Habiendo padecido desde siempre el desarraigo de los afectos, quiso hermanarse
con toda suerte de hermanos en las tragedias de la vida. Se hizo locutor para
sobrevivir empleando su tierno vozarrón, escribió para un periódico, llegó a
ganar un premio de poseía que le otorgó un jurado en el que participó uno de
los más notables escritores latinoamericanos, Juan Carlos Onetti.
Anduvo por los campos de su país, por las
estancias de los ganaderos, y conoció las miserias y los afanes de los
jornaleros, a quienes cantó repetida y amorosamente.
En la ciudad padeció las insulsas rutinas de los trabajos que demandan nuestras sociedades y decidió viajar por el mundo, por su mundo latinoamericano principalmente. Solamente llegó hasta Bolivia y Perú, y en este último país la causalidad vestida de amistad lo llevó a presentarse como cantante en un canal de televisión. Y allí comenzó su carrera como compositor e intérprete de sus recuerdos, de sus inquietudes, del amor y de las ganas de contribuir para que los americanos del sur del río Grande hallemos un rumbo propio.
No se puede pensar América Latina sin que
sus habitantes nos sintamos hermanos. Si esta verdad no fuera subversiva hace
mucho nuestros políticos habrían seguido los sueños de integración de Bolívar,
de Artigas, de Martí, en vez de convertirse en los saboteadores de sus ideales.
Zitarrosa se hizo hermano de los hermanos
que no tuvo.
Lo quise a mi modo
le tomé su voz
libre como el agua.
Un hermano no es necesariamente el hijo de
uno de los padres biológicos que una persona tiene. Es quien hace eco de lo que
somos, quien se hace cómplice de lo que se anhela. Por eso es posible que uno
llegue a ser hermano de amigos, de vecinos, de alumnos, de compañeros de
trabajo, de ocasionales actores de las escenas en las que intervenimos.

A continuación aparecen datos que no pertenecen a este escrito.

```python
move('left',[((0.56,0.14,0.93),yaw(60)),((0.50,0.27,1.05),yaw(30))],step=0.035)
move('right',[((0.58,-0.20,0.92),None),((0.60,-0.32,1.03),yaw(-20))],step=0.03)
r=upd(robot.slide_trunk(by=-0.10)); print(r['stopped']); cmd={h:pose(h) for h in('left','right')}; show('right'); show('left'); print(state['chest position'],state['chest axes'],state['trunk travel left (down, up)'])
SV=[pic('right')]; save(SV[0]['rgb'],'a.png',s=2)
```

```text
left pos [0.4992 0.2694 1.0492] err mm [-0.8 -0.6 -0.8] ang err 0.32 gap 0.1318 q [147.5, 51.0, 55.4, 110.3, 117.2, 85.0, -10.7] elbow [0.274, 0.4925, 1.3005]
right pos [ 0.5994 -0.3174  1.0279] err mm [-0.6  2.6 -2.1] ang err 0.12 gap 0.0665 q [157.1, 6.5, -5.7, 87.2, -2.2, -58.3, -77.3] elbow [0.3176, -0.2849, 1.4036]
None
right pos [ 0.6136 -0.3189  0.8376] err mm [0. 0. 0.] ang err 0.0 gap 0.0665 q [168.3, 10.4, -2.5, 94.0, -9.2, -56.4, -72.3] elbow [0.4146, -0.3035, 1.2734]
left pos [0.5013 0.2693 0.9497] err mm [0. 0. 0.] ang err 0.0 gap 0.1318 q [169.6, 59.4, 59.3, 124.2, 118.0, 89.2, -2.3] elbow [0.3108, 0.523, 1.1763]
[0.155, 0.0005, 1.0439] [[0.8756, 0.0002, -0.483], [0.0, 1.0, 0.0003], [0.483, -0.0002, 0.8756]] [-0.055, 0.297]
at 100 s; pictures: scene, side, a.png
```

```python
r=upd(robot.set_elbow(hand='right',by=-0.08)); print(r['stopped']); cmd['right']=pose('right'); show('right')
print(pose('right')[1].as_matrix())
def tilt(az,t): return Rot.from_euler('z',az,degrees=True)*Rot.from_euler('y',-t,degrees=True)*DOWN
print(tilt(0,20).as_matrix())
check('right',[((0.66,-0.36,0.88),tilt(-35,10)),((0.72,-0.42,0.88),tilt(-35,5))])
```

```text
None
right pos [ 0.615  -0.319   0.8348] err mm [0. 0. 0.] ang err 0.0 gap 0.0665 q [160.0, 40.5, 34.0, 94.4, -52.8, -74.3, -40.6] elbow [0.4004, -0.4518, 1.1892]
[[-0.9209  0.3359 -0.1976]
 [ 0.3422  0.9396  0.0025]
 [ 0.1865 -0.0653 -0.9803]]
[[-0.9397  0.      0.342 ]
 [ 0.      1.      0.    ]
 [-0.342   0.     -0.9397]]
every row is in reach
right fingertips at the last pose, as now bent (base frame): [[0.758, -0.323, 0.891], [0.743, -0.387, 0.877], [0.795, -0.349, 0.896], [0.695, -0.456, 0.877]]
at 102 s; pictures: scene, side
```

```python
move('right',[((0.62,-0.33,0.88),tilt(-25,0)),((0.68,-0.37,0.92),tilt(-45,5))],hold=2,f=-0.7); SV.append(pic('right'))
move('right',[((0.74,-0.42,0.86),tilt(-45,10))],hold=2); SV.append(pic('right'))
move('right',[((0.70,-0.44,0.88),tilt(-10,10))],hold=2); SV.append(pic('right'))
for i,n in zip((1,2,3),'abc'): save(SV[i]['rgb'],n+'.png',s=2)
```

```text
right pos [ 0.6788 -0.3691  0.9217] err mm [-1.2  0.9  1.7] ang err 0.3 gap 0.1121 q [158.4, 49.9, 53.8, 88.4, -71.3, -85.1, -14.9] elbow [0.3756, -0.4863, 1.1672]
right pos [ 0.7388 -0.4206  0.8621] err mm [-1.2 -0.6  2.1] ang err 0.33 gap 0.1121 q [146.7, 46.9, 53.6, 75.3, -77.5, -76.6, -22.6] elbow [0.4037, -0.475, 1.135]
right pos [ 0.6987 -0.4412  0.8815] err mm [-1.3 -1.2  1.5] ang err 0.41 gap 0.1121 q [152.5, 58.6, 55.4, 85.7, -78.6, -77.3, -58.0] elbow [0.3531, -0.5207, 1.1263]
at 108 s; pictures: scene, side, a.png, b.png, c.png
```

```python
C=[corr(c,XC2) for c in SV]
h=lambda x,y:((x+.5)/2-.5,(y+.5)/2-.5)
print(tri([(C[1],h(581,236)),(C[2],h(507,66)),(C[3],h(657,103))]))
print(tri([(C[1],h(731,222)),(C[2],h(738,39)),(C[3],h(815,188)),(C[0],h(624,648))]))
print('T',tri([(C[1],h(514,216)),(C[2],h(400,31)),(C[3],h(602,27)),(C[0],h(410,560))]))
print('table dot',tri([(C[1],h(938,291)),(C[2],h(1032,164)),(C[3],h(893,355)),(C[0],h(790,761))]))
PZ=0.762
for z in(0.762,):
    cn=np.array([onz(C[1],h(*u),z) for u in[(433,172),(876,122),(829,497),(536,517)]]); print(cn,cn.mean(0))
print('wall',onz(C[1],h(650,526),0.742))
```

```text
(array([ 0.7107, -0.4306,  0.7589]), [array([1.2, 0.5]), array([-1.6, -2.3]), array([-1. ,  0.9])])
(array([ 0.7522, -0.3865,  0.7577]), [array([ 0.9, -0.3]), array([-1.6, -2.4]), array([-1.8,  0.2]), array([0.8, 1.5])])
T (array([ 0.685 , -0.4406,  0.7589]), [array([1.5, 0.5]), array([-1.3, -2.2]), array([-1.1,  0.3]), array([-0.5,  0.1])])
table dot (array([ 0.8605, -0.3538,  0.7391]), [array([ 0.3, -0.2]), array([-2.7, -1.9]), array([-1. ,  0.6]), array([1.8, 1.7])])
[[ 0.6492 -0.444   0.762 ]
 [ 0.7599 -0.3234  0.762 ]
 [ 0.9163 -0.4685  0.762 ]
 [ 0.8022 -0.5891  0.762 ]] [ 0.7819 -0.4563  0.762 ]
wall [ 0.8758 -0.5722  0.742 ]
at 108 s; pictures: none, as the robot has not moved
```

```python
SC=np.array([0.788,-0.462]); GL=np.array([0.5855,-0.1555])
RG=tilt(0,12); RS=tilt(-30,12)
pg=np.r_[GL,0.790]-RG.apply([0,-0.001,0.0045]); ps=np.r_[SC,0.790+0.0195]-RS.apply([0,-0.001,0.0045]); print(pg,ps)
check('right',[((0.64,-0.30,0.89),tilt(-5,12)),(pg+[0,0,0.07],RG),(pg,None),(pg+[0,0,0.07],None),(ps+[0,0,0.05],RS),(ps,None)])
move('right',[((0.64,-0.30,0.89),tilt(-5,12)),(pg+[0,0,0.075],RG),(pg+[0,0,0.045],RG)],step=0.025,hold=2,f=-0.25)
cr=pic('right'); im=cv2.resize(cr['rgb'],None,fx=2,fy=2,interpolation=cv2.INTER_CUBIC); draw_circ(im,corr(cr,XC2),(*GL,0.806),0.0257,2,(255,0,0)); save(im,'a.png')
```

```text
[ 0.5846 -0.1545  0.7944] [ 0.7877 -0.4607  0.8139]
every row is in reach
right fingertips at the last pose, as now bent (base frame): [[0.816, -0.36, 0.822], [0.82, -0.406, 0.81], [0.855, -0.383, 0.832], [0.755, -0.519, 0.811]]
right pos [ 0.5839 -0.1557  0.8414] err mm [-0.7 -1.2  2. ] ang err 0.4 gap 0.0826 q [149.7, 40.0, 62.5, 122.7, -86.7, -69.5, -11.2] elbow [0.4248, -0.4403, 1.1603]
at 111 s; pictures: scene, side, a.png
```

Zitarrosa vivió seguramente como cualquier parroquiano, consumiendo cerveza o
vino barato, informándose en los periódicos sobre los diarios episodios de
ciudades que “humanizan” lo peor para cada uno de sus habitantes: prisas y
deudas, limitaciones y desencuentros, crímenes y negaciones. Y cantó con la voz
y con el alma del guitarrero que fue, reivindicando las coplas y las tonadas que
antes el viejo Atahualpa sembrara entre las gentes y los demás cantores de
nuestras tierras.
Le cantó a los paisajes y a las gentes que
conoció. En América Latina todos somos los mismos, aunque nos empecinemos en
ignorarlo. Esta verdad la han expresado en la literatura los mejores
intérpretes de nuestra historia, desde García Márquez hasta Carlos Fuentes,
desde José Donoso hasta Jorge Amado, desde Miguel Otero Silva hasta José María Arguedas…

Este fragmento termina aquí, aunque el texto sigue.